The Offspring is an American punk rock band from Garden Grove, California, formed in 1984. Originally formed under the name Manic Subsidal, the group originally included vocalist and guitarist Dexter Holland (real name Bryan Holland), bassist Greg K. (real name Greg Kriesel) and drummer James Lilja. The band's current line-up includes Holland, alongside lead guitarist Noodles (real name Kevin Wasserman; since 1985), bassist Todd Morse (since 2019, and touring rhythm guitars from 2009 to 2019), multi-instrumentalist Jonah Nimoy (since 2023, as touring musician from 2019 to 2023) and drummer Brandon Pertzborn (since 2023).

== History ==
The band changed its name to "the Offspring" in 1986. Lilja left the Offspring in 1987 to pursue a medical career in oncology and was replaced by Ron Welty, who was 16 years old at the time. The band's first touring member was Chris "X-13" Higgins, who at first provided backing vocals and later played percussion and rhythm guitar.

Welty was fired from the group in 2003, a few days before the recording sessions of Splinter started. Josh Freese recorded drums on the album while Atom Willard (real name Adam Willard) joined as Welty's official replacement. The tour to promote Splinter featured Ronnie King on keyboards, after King left Higgins also started playing keyboards.

After a world tour in 2005, the band took a break. During the hiatus, touring member Higgins left, while Willard was recruited by Tom DeLonge for his band, Angels & Airwaves. It was announced on July 27, 2007, that former Saves the Day drummer Pete Parada had been chosen to be the Offspring's new drummer. band's first shows with Parada were at the Summer Sonic festival in Japan in August 2007.

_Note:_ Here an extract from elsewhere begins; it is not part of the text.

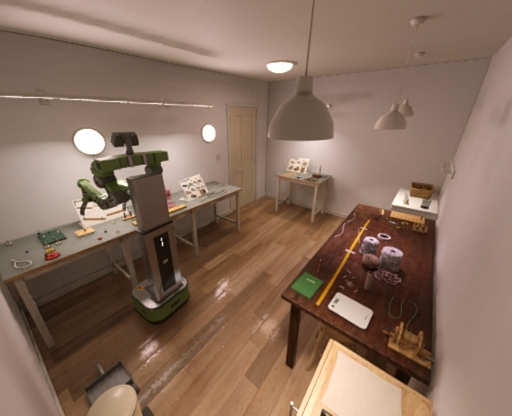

Warren Fitzgerald was hired as the band’s new touring guitarist in 2008 for the European Tour and was replaced in late 2008 by Andrew Freeman. Freeman was replaced by Todd Morse in 2009. Greg K. was fired from the Offspring in 2018 and was initially replaced on tour by No Doubt bassist Tony Kanal before Morse switched to bass and became an official member. Because of Kriesel's departure Dexter Holland remained as the only original member. The touring guitarist spot was taken by Jonah Nimoy, who also later played keyboards and percussion.

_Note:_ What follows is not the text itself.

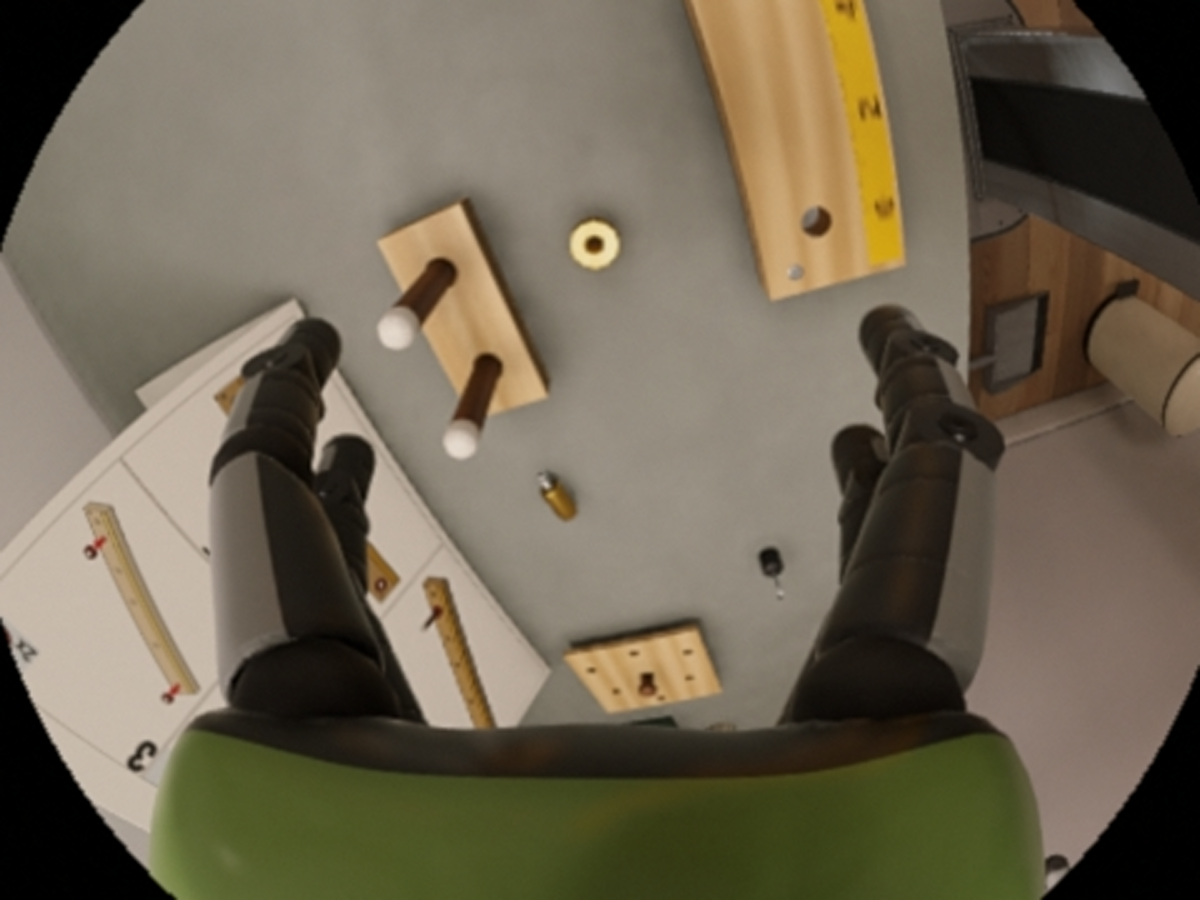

Shortly after releasing its tenth studio album Let the Bad Times Roll (2021), drummer Pete Parada revealed on August 2, 2021, on Twitter that he was fired from the Offspring after electing not to receive the COVID-19 vaccine due to possible complications with his previously diagnosed Guillain–Barré syndrome. Parada got replaced on tour by Josh Freese. On May 12, 2023, former Suicidal Tendencies and Marilyn Manson drummer Brandon Pertzborn joined the Offspring as Parada's official replacement, as Freese was unable to perform with the band because of commitments with the Foo Fighters. After Pertzborn's arrival, touring member Jonah Nimoy also became an official member.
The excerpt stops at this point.